Entenda o protocolo A2A, como agentes de IA descobrem capacidades, delegam tarefas, trocam artefatos e colaboram com segurança entre plataformas.

Marcos RodriguesPublicado em 17 de agosto de 2026Atualizado em 16 de agosto de 202612 min de leitura
Sistemas de agentes de IA independentes trocam dados por uma camada segura de comunicação

Uma empresa pode ter um agente para atendimento, outro para faturamento e um terceiro operado por um fornecedor de logística.

Cada um consegue raciocinar e usar ferramentas, mas isso não garante que saibam descobrir capacidades, delegar trabalho e acompanhar resultados entre plataformas diferentes.

O protocolo A2A, sigla de Agent2Agent, cria uma linguagem comum para agentes de IA independentes se apresentarem, trocarem mensagens e conduzirem tarefas com estado.

O agente remoto continua funcionando como uma caixa-preta: não precisa expor sua memória, suas ferramentas nem sua lógica interna.

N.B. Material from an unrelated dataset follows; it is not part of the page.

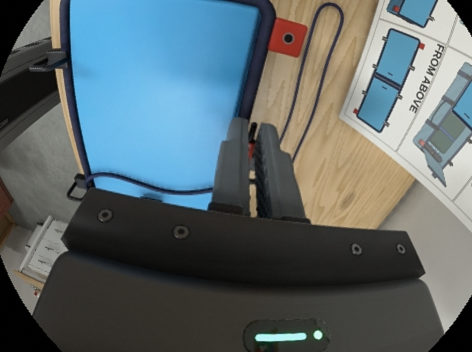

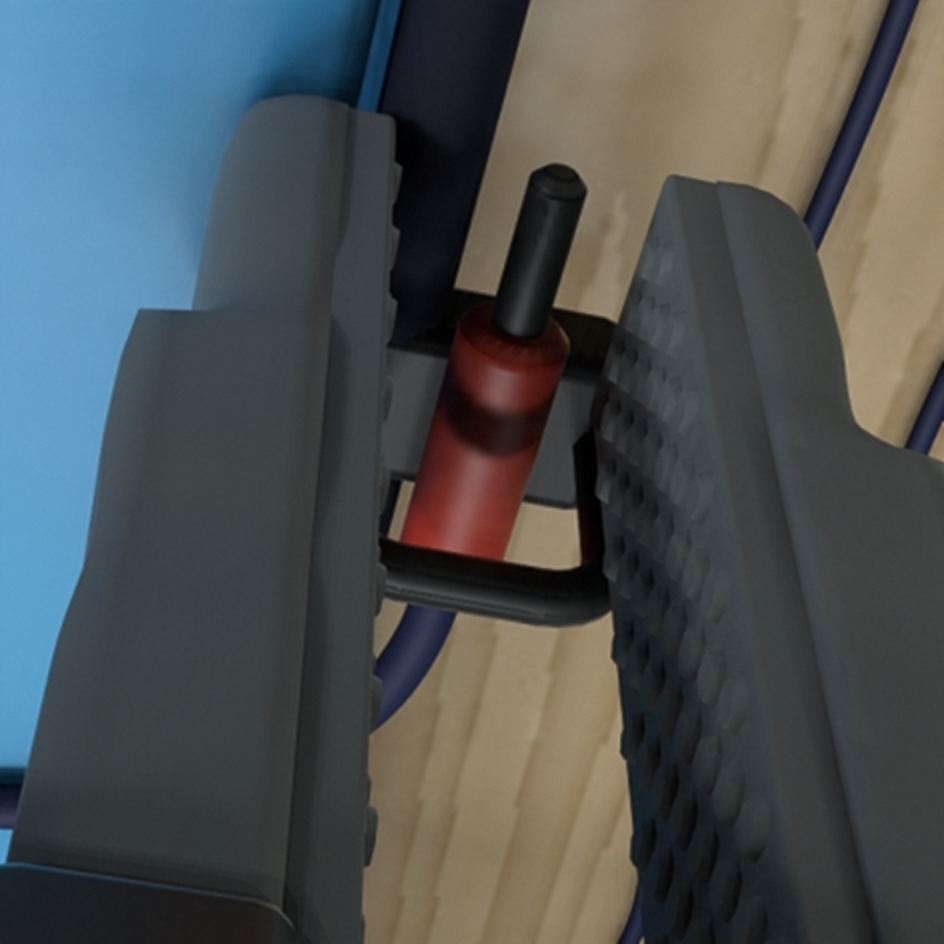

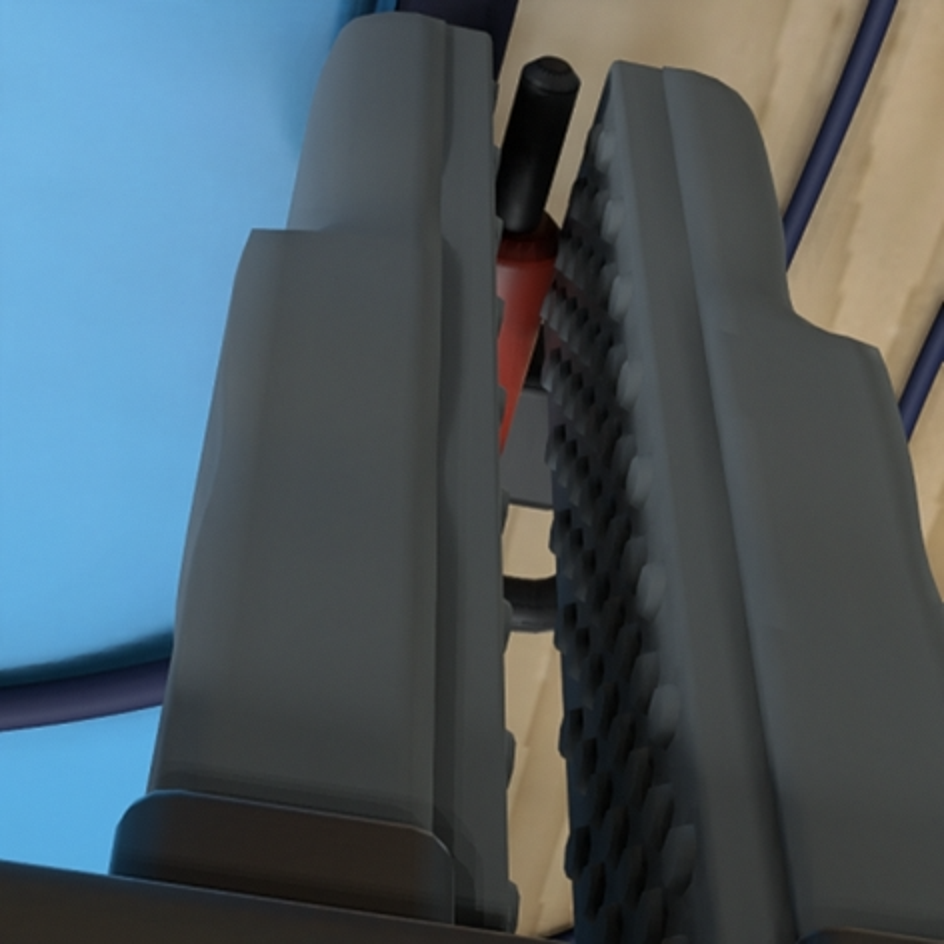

A2A não escolhe qual modelo usar, não cria uma estratégia de orquestração e não concede confiança automática a outro agente.

Ele padroniza a comunicação. Identidade, autorização, limites de negócio, revisão humana e observabilidade ainda precisam ser projetados.

Neste guia, você entenderá Agent Cards, mensagens, tarefas, artefatos, streaming, a relação com MCP e os cuidados necessários para implementar o protocolo com segurança.

O que é o protocolo A2A?

Agent2Agent é um padrão aberto para comunicação e colaboração entre aplicações baseadas em agentes.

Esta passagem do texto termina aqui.